Without wanting to, Duncan laughed. “That sounds just like Eddie.”

Her smile felt like sunshine in this closed darkness.

Distance was a necessary safety he'd practiced with outstanding success since he was fifteen; but inside
Papillon
's cramped confines there was nowhere to go, and Lisbeth's complete absorption in the mission combined with cheeky charm made her the most unpredictable woman he'd ever known. Thoughts, questions, and impressions overloaded him—and the softness of her was far too close. Even with winter clothing on, he could feel her arm or thigh brushing his when they moved or breathed. He could smell her skin.

He hadn't even been alone with her an hour. How would he be in ten? Twenty?
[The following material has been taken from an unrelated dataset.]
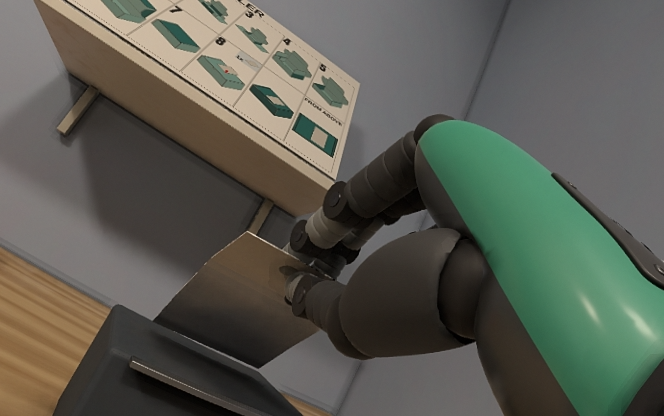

He glanced at her. She was working the propeller crank, her hands moving with complete confidence and concentration
.
“How do you know when you reach the desired depth?”

“The same way you check ocean depth from a ship with the rope and its knots, except you do it from below the surface. It's attached
to the torpedo screw. It's harder to measure depth through the observation dome than from the topmast of a ship, so timing the seconds also helps.”